一位叫赵鑫珊的学者为贝多芬写了一本厚厚的书,书名为《贝多芬之魂》。出书的艰巨虽不比当年贝多芬与命运抗争为剧,但也费了一番周折。
书出版了,买也不易。几年中,我每到上海总要去书店询问,终于购到。读后,我看到的是一个“立体”的贝多芬。
奥秘在于作者用了一个“魂”字。
贝多芬之魂,讲的不是贝多芬个体,而是从时代以及哲学、文化、艺术等角度,多层次地揭示一个文化巨人的真实形象。
从此,我看写贝多芬的文字,听贝多芬的音乐,乃至集贝多芬题材的邮票,总是围绕着一个“魂”字。
以集邮为例,我本来几乎集全了世界各国发行的贝多芬邮票,但因有“魂”字,我又拓宽了收集范围。哥德、席勒入集自不必说,贝多芬的友人格里尔帕策、贝蒂纳、布仑塔诺等人以及德国的“狂飚运动”、法国的..等内容也不断纳入我的收集范围。
久之,便形成一部围绕贝多芬的邮集素材。一些朋友看了,说这是一本绘图本的《贝多芬之魂》,建议当作音乐读物出版。
后在赵恕中、周贤能、贺超、赵树耕、刘格文等友人的支持与鼓励下,终于以专题邮集的形式在全国邮展上展出,并获得金奖。
记得,当时一些记者和评审员见到我时,不呼大名,而戏谑地称我为“魂”儿。
拿了金奖,当然要去参加世界邮展和国际邮展。结果,成绩平平。
反馈的信息告诉我,一是邮品欠丰富。一个中国人去集贝多芬邮品,犹如一个“老外”去集梅兰芳邮品,肯定会挂一漏万。
事实也如此,当我送展后又去国外时,见到与贝多芬相关的邮戳、样张、错体票、小本票、邮简、签条等几项,至少还可以编出10个贴片来。
这显示出一个中国集邮者以非常单一的外国人物或事物为专题,确实不是强项。二是题目不妥当。
在中国,“贝多芬之魂”不仅能为人们理解,而且学者写书也用了这个题目,应当说这个题目妥当而且有新意。
但外国评审员不理解“魂”是什么。这使我想起当时为将邮集题目译成英文,与我身边的外国专家商讨了多次,オ勉强找了一个词用上。
现在我才明白,在香港、在汉城、在新加坡,评审员看的是直观题目,不可能听我讲那么许多。
因此,这个题目的中国式内涵难为了他们。据说,当时有的评审员以为讲的是“鬼魂”。总之,他们首先在题目上遇到了大障碍,于是才有了邮集大减分的趋向。
由此我想到,一部邮集的题目在国内展出时能为人们理解,而且被认为颇有新意,并不意味着在国际邮展上能够为外国观众和评审员接受。

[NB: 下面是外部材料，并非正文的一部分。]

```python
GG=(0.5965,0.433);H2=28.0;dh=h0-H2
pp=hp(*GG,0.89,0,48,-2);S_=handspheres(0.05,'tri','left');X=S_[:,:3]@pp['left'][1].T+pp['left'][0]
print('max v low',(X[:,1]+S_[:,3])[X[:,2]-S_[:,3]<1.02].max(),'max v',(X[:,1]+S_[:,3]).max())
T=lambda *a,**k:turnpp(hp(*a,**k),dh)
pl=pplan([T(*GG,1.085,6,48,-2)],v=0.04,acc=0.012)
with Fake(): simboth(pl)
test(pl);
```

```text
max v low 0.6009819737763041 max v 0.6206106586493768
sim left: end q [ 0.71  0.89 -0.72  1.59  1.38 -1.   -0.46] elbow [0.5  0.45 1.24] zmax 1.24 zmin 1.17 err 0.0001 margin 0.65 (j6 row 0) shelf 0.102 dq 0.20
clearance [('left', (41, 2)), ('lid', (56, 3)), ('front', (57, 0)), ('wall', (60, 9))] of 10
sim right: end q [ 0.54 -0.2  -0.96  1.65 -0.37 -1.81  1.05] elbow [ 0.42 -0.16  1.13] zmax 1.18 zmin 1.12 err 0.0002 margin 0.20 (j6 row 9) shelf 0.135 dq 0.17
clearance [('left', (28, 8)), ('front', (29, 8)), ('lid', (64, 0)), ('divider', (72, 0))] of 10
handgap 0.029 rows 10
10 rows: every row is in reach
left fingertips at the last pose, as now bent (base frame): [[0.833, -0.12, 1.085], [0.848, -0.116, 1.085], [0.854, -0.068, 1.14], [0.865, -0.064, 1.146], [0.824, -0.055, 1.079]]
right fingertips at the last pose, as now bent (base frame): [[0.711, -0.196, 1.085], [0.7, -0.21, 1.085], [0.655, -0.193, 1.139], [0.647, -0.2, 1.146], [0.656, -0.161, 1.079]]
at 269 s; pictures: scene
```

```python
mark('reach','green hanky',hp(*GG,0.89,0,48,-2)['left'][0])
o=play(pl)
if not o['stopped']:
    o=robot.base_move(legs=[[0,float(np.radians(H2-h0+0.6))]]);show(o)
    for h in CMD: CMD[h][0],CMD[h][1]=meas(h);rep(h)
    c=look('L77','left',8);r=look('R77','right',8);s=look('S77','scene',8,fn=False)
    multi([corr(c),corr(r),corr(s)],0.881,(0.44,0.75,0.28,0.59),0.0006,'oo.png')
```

因此,诸如“光荣的征程”、“红旗飘飘”等纯粹中国式的题目,以及“贝多芬之魂”这种在中国思维方式中常出现的题目(类似的有“国魂”、“军魂”、“海魂”),在国际邮展上是难以让与我国有着不同文化背景的人所接受的。
难怪展出归来,专家向我谈到,叫“贝多芬之魂”还真不如叫“贝多芬”好。这使我悟到,邮集并不是学术论文或艺术作品,不能有太深的专门知识或太渲染的艺术笔法。
要简洁洗练,通俗明确。
此外,在国内认为可以的在国外未必可行。
因此,对于内展与外展,从题目到内容的编排上,应当做到内外有别,要顾及国际性的思维方式与表达方式。
这并不是对“贝多芬之魂”的否定。
在国内至今没有人认为这部邮集不能成立,也没有人认为当时国内展出时对它的评价错了。
相反,就是外展归来,一些人依然撰文肯定这部邮集的新意与独到,并且依然要以“贝多芬之魂”这个题目作为集邮读物出版。
我写这篇文字,是因为96亚洲国际邮展即将到来,如何使专题邮集在选题与构成上更接近于国际口径,“贝多芬之魂”这部邮集的得与失确有可以借鉴之处。为“魂”惑,又为“魂”解惑,才会有进步。
用这篇短文,给同好提个醒,也为自己修改参展邮集理一理思路。